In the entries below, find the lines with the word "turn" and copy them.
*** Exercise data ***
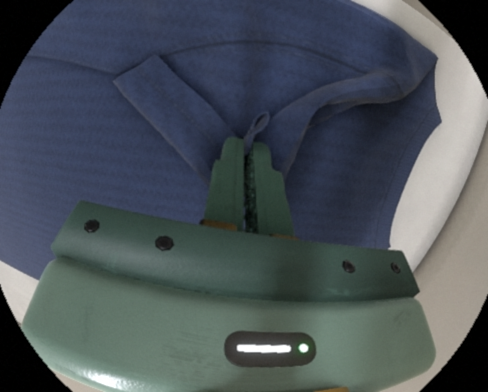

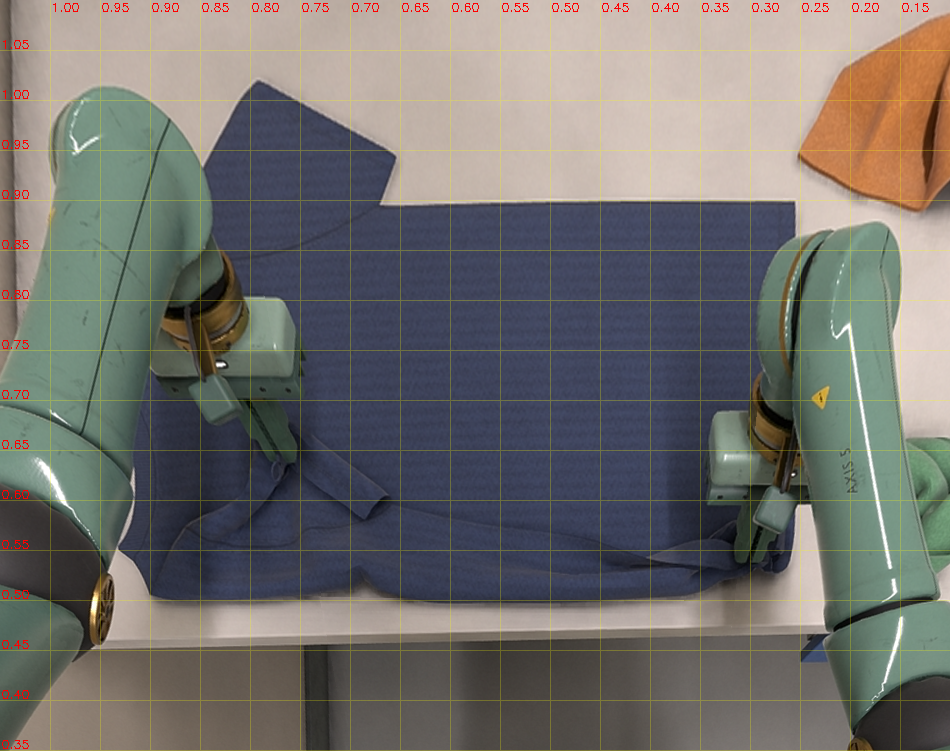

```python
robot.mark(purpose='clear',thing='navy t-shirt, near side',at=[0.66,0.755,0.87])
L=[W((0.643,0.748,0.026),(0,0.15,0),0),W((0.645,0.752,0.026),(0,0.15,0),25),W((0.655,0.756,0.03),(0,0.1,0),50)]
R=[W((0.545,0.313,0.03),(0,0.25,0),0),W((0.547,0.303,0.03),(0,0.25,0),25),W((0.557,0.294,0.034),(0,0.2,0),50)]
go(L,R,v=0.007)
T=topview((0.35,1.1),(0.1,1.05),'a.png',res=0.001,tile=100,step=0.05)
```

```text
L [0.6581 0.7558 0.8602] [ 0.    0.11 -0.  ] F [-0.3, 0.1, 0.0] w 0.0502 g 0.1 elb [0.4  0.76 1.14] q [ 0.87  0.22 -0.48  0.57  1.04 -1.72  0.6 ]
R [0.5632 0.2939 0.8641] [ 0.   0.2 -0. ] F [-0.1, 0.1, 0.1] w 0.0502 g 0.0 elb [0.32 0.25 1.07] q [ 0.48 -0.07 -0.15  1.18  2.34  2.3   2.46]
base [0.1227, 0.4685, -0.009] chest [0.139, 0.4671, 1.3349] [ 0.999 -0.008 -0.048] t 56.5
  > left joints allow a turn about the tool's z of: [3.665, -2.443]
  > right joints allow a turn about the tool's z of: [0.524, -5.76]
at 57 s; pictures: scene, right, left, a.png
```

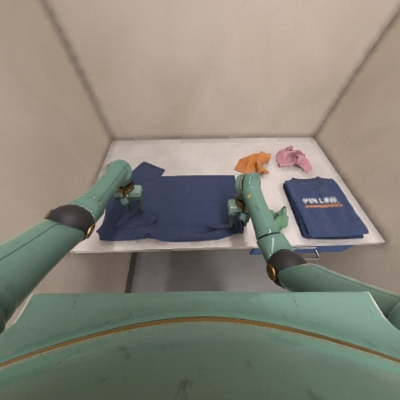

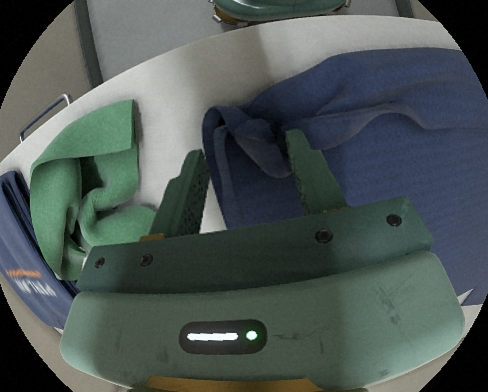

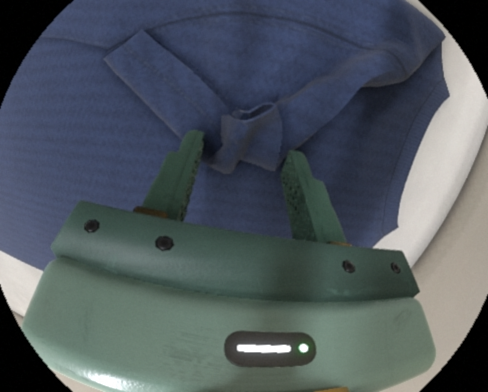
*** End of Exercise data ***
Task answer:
  > left joints allow a turn about the tool's z of: [3.665, -2.443]
  > right joints allow a turn about the tool's z of: [0.524, -5.76]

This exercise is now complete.